When you say "the community needs...." you are making an observation that is no doubt true (organizations of any kind have a need to perpetuate their existence)
As far as perpetuation of an organization's existence, Epicurus himself made explicit arrangements for the continuation of the Garden in his will.
But I think the use of the word "organization" is wrong here. I would advocate consistently for terms like "community" "society" "civilization" that is the social medium/environment in which individuals live. Ancient Greeks were very concerned about how individuals lived in common. Those outside of common society were looked at with suspicion. That's why Greek ἴδιος idios meaning "private, separate, one's own" could give rise to the English word idiot. I think Epicurus is addressing these concepts in the last set of KDs.
but I see nothing in the texts that indicate to me that Epicurus was in any way concerned with the needs of "organizations."
Hmm. I see KD 31-40 concerned about nothing else except the interrelation among individuals, community, and "justice." We talk about the contextual and relative nature of the philosophy. These last KDs are *all* about justice as a contextual principle concerning how individuals interact in a society. There is no "justice" apart from that context. I'm going back and re-reading the posts on KD 31-38 and then working on 39 and 40, but that's my take on them in recollecting.
It seems to me that Epicurus was focused on the issues of feelings - pleasure and pain - and only individual human beings have those feelings.
Exactly. The majority of the KDs specifically focus on the individual, the use of the Canon, death (of the individual), etc., etc. But the individual doesn't exist in a vacuum. How do we live in community (whether it's Athens or the Garden)? Epicurus addresses this in 31-40. He set out an entire system from atoms to the cosmos and *everything* in between. Book V in Lucretius addresses the rise of humans and civilization and so this discussion of what justice is seems to fit right into that.
Now he might have been referring to organizational concepts as a part of showing how they are obstacles to pleasure, as he referred to false religions and false philosophies, so it is a possibility that he was singling out "justice" for attention given its status as one of the classic "virtues" which are elevated to ends in themselves.
Bingo (in part)! If your community has no justice and is just "red in tooth and claw" or even "nasty, brutish, and short" you're going to have a hard time living a pleasurable life. I think this is why your fav Atticus could justify his resistance to developments in his society. He felt that direction didn't provide for the context of living a pleasurable life and so fought to restore peace and safety/stability.

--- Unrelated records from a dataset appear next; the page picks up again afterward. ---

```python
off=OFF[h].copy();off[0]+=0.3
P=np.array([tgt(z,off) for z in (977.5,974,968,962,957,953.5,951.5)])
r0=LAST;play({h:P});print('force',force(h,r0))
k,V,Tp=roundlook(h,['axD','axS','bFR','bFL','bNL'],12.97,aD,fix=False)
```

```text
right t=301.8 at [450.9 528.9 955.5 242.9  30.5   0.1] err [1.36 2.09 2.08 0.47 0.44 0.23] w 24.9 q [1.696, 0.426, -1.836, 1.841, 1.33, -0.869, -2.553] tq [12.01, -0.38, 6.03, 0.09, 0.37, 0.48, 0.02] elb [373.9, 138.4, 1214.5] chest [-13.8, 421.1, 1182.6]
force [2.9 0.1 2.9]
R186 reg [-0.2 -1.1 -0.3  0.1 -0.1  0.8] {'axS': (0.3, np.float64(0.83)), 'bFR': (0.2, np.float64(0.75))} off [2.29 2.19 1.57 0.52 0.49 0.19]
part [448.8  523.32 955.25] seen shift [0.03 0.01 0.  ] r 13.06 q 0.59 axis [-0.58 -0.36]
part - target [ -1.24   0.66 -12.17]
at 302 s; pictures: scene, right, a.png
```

To your second point, I think Epicurus was singling out justice because it was/is necessary for living a pleasurable life. That's why he can say living justly, wisely, and nobly is living pleasurably and vice versa. If we get along with our fellow members of our community and feel safe, we have a better chance of living pleasurably. Therefore, "not doing harm and not being harmed" are the most basic "natural" definition of justice. It's not imposed by a god or even Nature but is the foundational agreement among individuals upon which civilization itself is built.